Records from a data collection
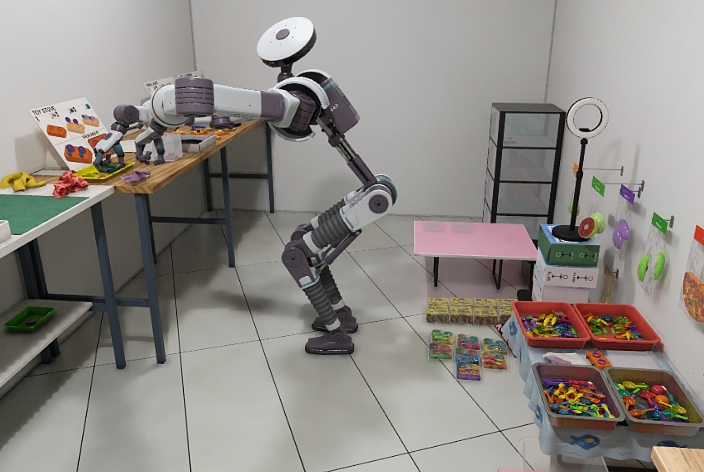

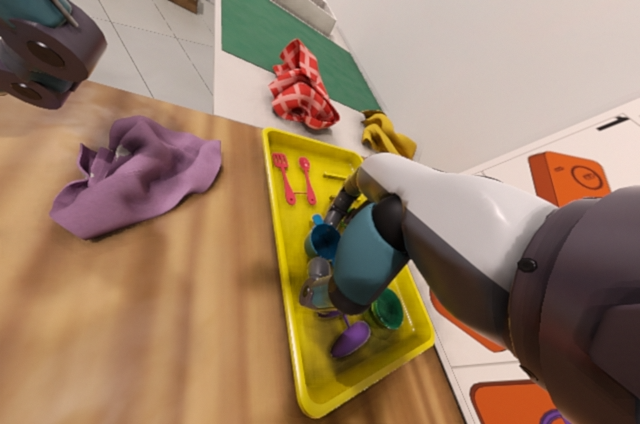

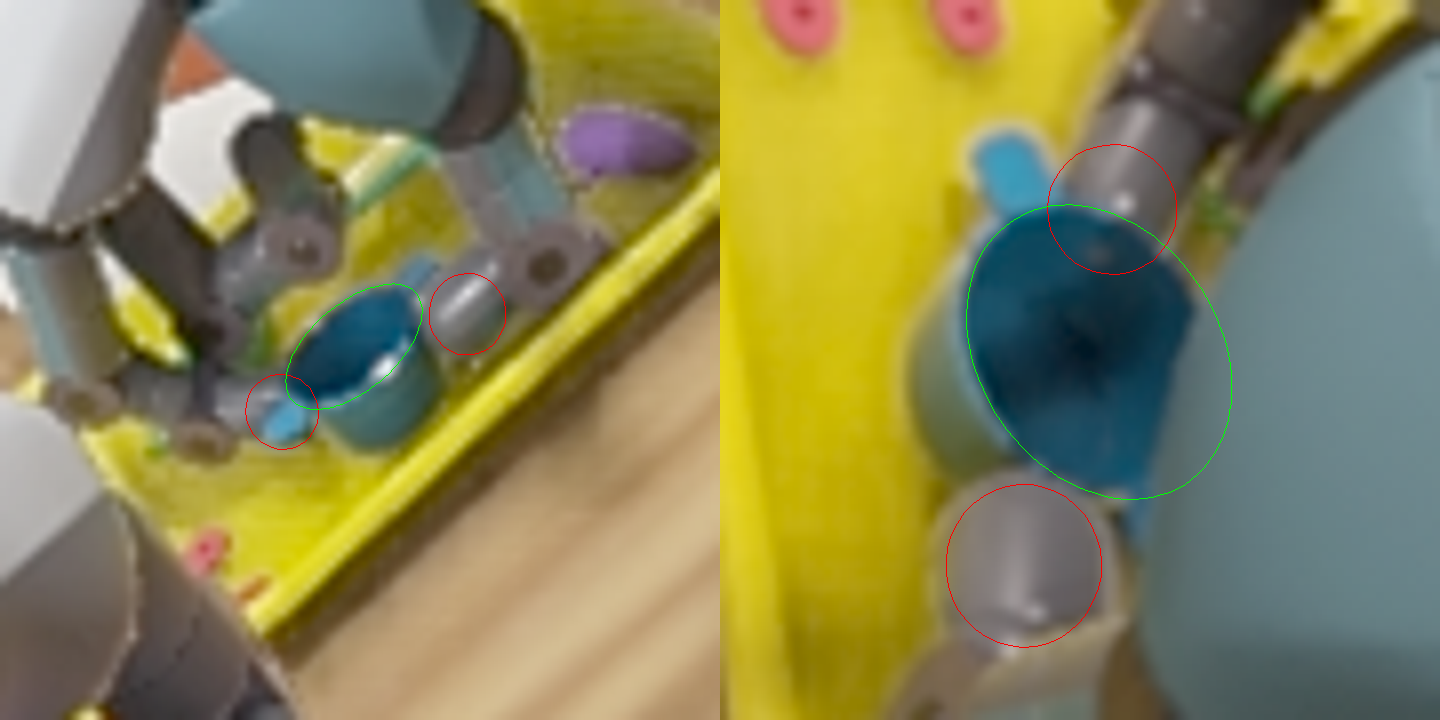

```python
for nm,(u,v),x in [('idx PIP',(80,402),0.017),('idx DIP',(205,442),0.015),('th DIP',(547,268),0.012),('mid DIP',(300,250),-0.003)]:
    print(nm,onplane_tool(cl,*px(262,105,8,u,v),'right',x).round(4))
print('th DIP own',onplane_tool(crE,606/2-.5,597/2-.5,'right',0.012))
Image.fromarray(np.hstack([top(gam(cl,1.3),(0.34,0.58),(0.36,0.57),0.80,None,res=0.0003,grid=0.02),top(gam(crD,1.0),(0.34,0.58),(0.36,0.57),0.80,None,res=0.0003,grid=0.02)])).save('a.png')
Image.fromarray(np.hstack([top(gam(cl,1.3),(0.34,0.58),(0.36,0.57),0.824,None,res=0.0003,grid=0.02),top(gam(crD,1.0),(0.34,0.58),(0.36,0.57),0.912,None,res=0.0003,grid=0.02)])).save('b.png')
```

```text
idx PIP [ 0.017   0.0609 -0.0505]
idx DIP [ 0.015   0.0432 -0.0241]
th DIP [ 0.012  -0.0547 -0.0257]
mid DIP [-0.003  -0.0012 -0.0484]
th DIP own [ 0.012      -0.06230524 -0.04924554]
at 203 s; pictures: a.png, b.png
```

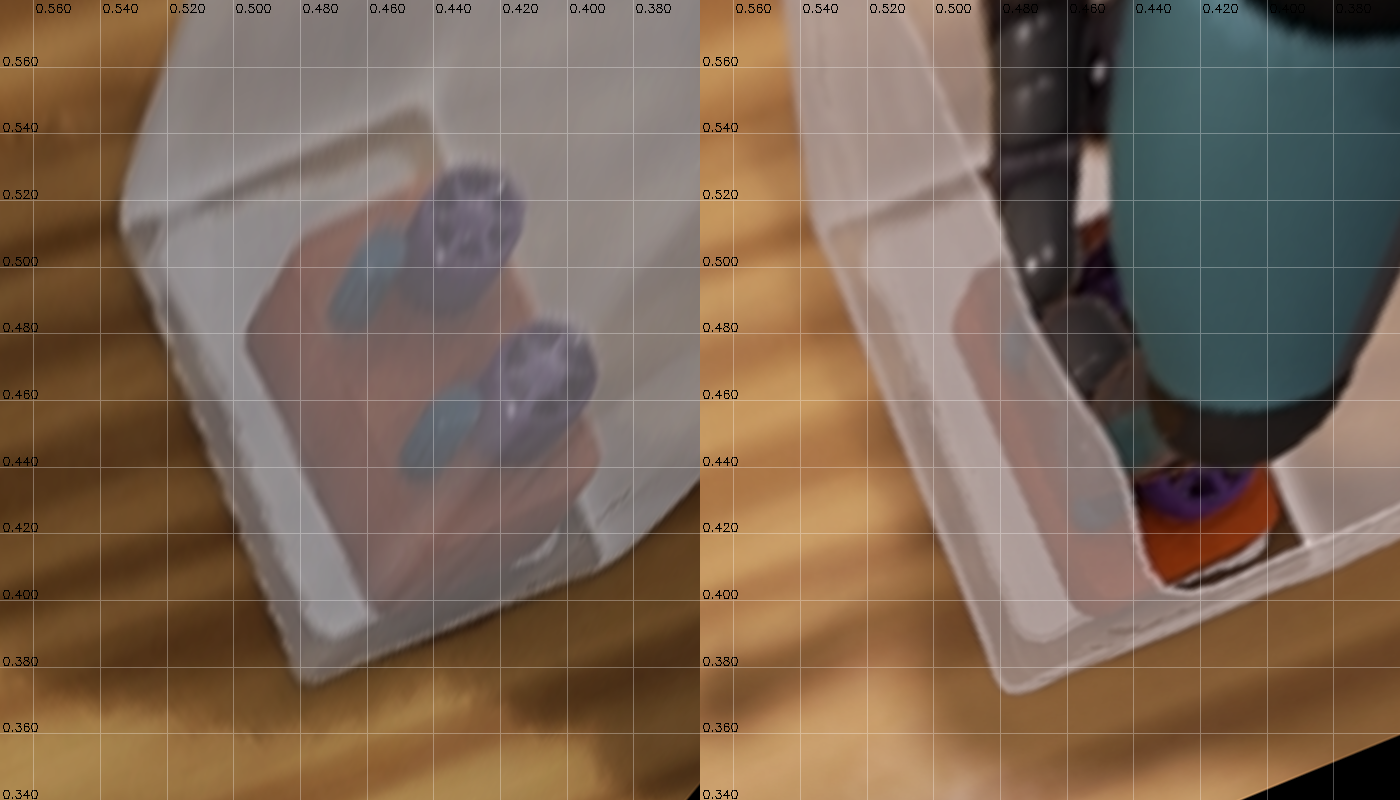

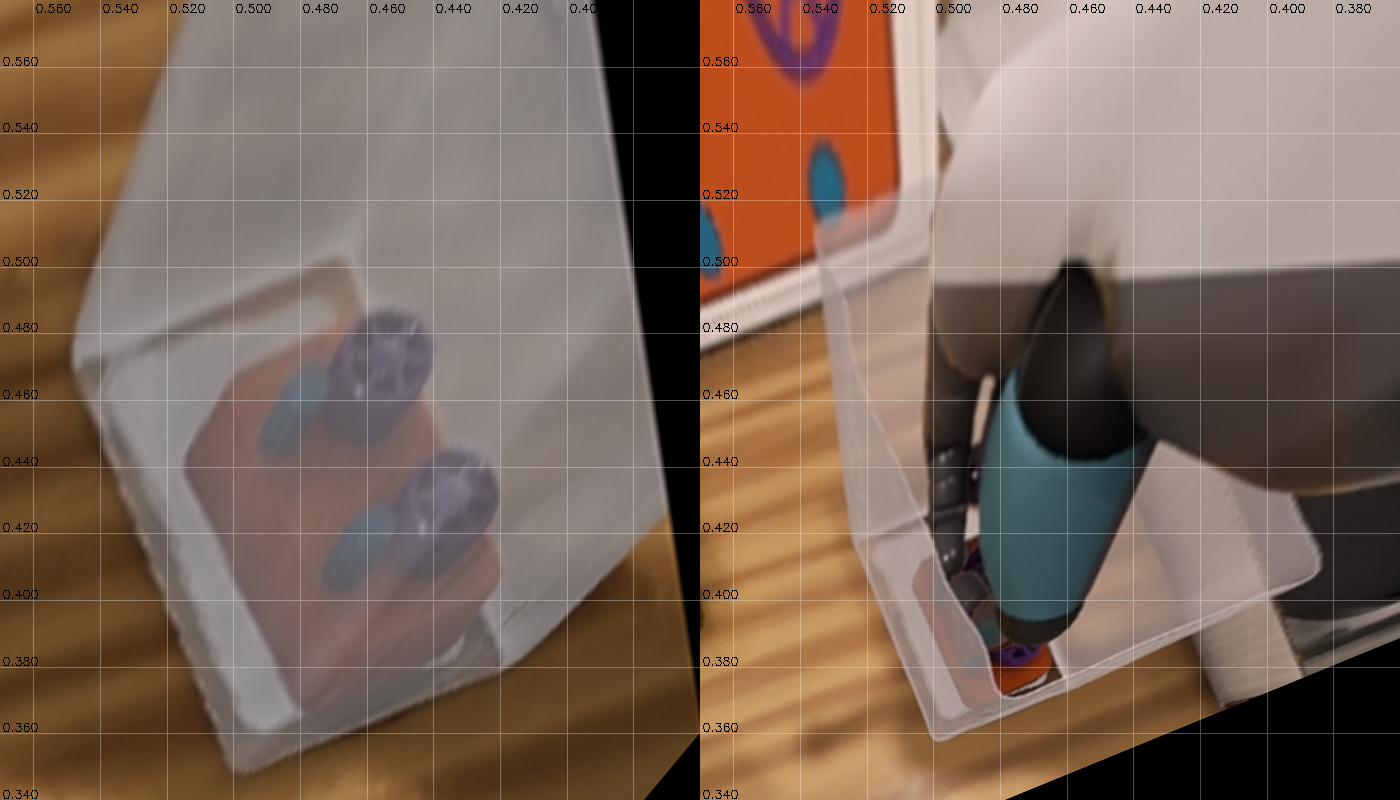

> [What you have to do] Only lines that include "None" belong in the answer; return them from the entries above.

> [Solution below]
Image.fromarray(np.hstack([top(gam(cl,1.3),(0.34,0.58),(0.36,0.57),0.80,None,res=0.0003,grid=0.02),top(gam(crD,1.0),(0.34,0.58),(0.36,0.57),0.80,None,res=0.0003,grid=0.02)])).save('a.png')
Image.fromarray(np.hstack([top(gam(cl,1.3),(0.34,0.58),(0.36,0.57),0.824,None,res=0.0003,grid=0.02),top(gam(crD,1.0),(0.34,0.58),(0.36,0.57),0.912,None,res=0.0003,grid=0.02)])).save('b.png')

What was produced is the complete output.